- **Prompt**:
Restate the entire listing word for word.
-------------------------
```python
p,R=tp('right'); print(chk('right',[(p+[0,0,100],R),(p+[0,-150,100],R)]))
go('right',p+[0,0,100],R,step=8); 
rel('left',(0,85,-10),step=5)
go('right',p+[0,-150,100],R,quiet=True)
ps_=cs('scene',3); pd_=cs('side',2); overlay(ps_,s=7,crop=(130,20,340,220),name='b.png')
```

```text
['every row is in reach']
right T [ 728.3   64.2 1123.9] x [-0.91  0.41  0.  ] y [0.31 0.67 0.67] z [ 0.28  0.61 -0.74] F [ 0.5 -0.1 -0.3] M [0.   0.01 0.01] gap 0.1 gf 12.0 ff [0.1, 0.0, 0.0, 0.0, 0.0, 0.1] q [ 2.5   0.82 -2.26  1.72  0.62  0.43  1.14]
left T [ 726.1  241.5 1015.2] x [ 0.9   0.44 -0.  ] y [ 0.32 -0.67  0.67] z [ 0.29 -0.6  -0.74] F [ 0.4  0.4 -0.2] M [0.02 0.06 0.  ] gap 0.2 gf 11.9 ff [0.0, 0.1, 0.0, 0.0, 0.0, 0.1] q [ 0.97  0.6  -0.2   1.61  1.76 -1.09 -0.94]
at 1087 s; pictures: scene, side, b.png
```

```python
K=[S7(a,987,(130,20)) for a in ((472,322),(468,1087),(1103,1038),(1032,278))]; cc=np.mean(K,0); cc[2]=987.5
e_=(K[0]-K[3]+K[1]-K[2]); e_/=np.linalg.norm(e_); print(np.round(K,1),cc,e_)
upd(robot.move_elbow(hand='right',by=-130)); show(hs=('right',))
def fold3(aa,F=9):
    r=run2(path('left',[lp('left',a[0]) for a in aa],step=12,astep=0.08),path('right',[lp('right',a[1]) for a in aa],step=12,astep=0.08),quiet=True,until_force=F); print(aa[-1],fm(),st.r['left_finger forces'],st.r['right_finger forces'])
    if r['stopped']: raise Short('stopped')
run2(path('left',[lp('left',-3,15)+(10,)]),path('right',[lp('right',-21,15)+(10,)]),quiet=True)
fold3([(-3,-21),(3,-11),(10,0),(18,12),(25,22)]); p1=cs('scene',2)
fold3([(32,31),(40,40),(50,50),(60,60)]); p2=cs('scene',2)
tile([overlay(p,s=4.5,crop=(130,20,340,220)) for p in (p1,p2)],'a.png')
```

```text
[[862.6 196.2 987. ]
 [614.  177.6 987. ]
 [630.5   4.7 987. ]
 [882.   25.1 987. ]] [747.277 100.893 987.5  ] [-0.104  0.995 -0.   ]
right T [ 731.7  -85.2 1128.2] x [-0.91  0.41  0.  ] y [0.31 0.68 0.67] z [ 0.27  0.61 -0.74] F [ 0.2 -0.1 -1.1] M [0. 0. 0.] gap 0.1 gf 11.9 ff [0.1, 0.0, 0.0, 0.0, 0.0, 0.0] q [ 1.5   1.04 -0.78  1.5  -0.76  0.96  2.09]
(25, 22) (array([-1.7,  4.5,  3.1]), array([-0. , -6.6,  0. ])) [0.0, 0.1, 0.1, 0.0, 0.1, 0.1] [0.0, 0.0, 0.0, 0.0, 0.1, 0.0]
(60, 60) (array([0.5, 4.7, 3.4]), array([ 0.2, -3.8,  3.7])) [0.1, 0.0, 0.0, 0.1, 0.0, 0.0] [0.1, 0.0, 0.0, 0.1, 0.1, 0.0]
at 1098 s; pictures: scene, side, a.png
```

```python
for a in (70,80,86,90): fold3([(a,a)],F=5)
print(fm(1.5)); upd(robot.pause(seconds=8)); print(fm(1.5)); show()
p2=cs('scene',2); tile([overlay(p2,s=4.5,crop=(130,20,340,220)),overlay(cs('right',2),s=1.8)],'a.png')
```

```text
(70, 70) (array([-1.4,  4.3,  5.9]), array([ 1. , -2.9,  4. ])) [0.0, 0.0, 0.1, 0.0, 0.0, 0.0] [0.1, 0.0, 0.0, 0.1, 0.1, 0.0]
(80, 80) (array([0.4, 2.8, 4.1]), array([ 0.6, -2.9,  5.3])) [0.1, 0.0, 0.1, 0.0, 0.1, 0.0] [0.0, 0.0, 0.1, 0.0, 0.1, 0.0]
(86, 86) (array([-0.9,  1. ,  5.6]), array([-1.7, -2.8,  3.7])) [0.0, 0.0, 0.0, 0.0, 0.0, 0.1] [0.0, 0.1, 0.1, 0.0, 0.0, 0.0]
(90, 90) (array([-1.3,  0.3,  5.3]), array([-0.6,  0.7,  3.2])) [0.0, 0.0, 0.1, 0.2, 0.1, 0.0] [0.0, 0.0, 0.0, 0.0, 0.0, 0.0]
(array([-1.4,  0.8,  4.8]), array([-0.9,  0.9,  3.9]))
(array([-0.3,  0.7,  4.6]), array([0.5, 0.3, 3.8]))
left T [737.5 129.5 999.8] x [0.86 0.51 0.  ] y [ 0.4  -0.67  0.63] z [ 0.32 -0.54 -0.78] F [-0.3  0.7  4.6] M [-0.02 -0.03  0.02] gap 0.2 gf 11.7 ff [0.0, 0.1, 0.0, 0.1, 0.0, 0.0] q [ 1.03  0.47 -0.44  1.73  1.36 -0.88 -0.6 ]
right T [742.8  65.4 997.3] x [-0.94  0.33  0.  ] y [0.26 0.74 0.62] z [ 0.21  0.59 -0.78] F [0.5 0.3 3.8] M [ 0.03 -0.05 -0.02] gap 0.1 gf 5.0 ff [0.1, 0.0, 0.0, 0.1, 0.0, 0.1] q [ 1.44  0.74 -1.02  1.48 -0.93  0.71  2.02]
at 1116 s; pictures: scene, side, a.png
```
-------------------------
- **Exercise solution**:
```python
p,R=tp('right'); print(chk('right',[(p+[0,0,100],R),(p+[0,-150,100],R)]))
go('right',p+[0,0,100],R,step=8); 
rel('left',(0,85,-10),step=5)
go('right',p+[0,-150,100],R,quiet=True)
ps_=cs('scene',3); pd_=cs('side',2); overlay(ps_,s=7,crop=(130,20,340,220),name='b.png')
```

```text
['every row is in reach']
right T [ 728.3   64.2 1123.9] x [-0.91  0.41  0.  ] y [0.31 0.67 0.67] z [ 0.28  0.61 -0.74] F [ 0.5 -0.1 -0.3] M [0.   0.01 0.01] gap 0.1 gf 12.0 ff [0.1, 0.0, 0.0, 0.0, 0.0, 0.1] q [ 2.5   0.82 -2.26  1.72  0.62  0.43  1.14]
left T [ 726.1  241.5 1015.2] x [ 0.9   0.44 -0.  ] y [ 0.32 -0.67  0.67] z [ 0.29 -0.6  -0.74] F [ 0.4  0.4 -0.2] M [0.02 0.06 0.  ] gap 0.2 gf 11.9 ff [0.0, 0.1, 0.0, 0.0, 0.0, 0.1] q [ 0.97  0.6  -0.2   1.61  1.76 -1.09 -0.94]
at 1087 s; pictures: scene, side, b.png
```

```python
K=[S7(a,987,(130,20)) for a in ((472,322),(468,1087),(1103,1038),(1032,278))]; cc=np.mean(K,0); cc[2]=987.5
e_=(K[0]-K[3]+K[1]-K[2]); e_/=np.linalg.norm(e_); print(np.round(K,1),cc,e_)
upd(robot.move_elbow(hand='right',by=-130)); show(hs=('right',))
def fold3(aa,F=9):
    r=run2(path('left',[lp('left',a[0]) for a in aa],step=12,astep=0.08),path('right',[lp('right',a[1]) for a in aa],step=12,astep=0.08),quiet=True,until_force=F); print(aa[-1],fm(),st.r['left_finger forces'],st.r['right_finger forces'])
    if r['stopped']: raise Short('stopped')
run2(path('left',[lp('left',-3,15)+(10,)]),path('right',[lp('right',-21,15)+(10,)]),quiet=True)
fold3([(-3,-21),(3,-11),(10,0),(18,12),(25,22)]); p1=cs('scene',2)
fold3([(32,31),(40,40),(50,50),(60,60)]); p2=cs('scene',2)
tile([overlay(p,s=4.5,crop=(130,20,340,220)) for p in (p1,p2)],'a.png')
```

```text
[[862.6 196.2 987. ]
 [614.  177.6 987. ]
 [630.5   4.7 987. ]
 [882.   25.1 987. ]] [747.277 100.893 987.5  ] [-0.104  0.995 -0.   ]
right T [ 731.7  -85.2 1128.2] x [-0.91  0.41  0.  ] y [0.31 0.68 0.67] z [ 0.27  0.61 -0.74] F [ 0.2 -0.1 -1.1] M [0. 0. 0.] gap 0.1 gf 11.9 ff [0.1, 0.0, 0.0, 0.0, 0.0, 0.0] q [ 1.5   1.04 -0.78  1.5  -0.76  0.96  2.09]
(25, 22) (array([-1.7,  4.5,  3.1]), array([-0. , -6.6,  0. ])) [0.0, 0.1, 0.1, 0.0, 0.1, 0.1] [0.0, 0.0, 0.0, 0.0, 0.1, 0.0]
(60, 60) (array([0.5, 4.7, 3.4]), array([ 0.2, -3.8,  3.7])) [0.1, 0.0, 0.0, 0.1, 0.0, 0.0] [0.1, 0.0, 0.0, 0.1, 0.1, 0.0]
at 1098 s; pictures: scene, side, a.png
```

```python
for a in (70,80,86,90): fold3([(a,a)],F=5)
print(fm(1.5)); upd(robot.pause(seconds=8)); print(fm(1.5)); show()
p2=cs('scene',2); tile([overlay(p2,s=4.5,crop=(130,20,340,220)),overlay(cs('right',2),s=1.8)],'a.png')
```

```text
(70, 70) (array([-1.4,  4.3,  5.9]), array([ 1. , -2.9,  4. ])) [0.0, 0.0, 0.1, 0.0, 0.0, 0.0] [0.1, 0.0, 0.0, 0.1, 0.1, 0.0]
(80, 80) (array([0.4, 2.8, 4.1]), array([ 0.6, -2.9,  5.3])) [0.1, 0.0, 0.1, 0.0, 0.1, 0.0] [0.0, 0.0, 0.1, 0.0, 0.1, 0.0]
(86, 86) (array([-0.9,  1. ,  5.6]), array([-1.7, -2.8,  3.7])) [0.0, 0.0, 0.0, 0.0, 0.0, 0.1] [0.0, 0.1, 0.1, 0.0, 0.0, 0.0]
(90, 90) (array([-1.3,  0.3,  5.3]), array([-0.6,  0.7,  3.2])) [0.0, 0.0, 0.1, 0.2, 0.1, 0.0] [0.0, 0.0, 0.0, 0.0, 0.0, 0.0]
(array([-1.4,  0.8,  4.8]), array([-0.9,  0.9,  3.9]))
(array([-0.3,  0.7,  4.6]), array([0.5, 0.3, 3.8]))
left T [737.5 129.5 999.8] x [0.86 0.51 0.  ] y [ 0.4  -0.67  0.63] z [ 0.32 -0.54 -0.78] F [-0.3  0.7  4.6] M [-0.02 -0.03  0.02] gap 0.2 gf 11.7 ff [0.0, 0.1, 0.0, 0.1, 0.0, 0.0] q [ 1.03  0.47 -0.44  1.73  1.36 -0.88 -0.6 ]
right T [742.8  65.4 997.3] x [-0.94  0.33  0.  ] y [0.26 0.74 0.62] z [ 0.21  0.59 -0.78] F [0.5 0.3 3.8] M [ 0.03 -0.05 -0.02] gap 0.1 gf 5.0 ff [0.1, 0.0, 0.0, 0.1, 0.0, 0.1] q [ 1.44  0.74 -1.02  1.48 -0.93  0.71  2.02]
at 1116 s; pictures: scene, side, a.png
```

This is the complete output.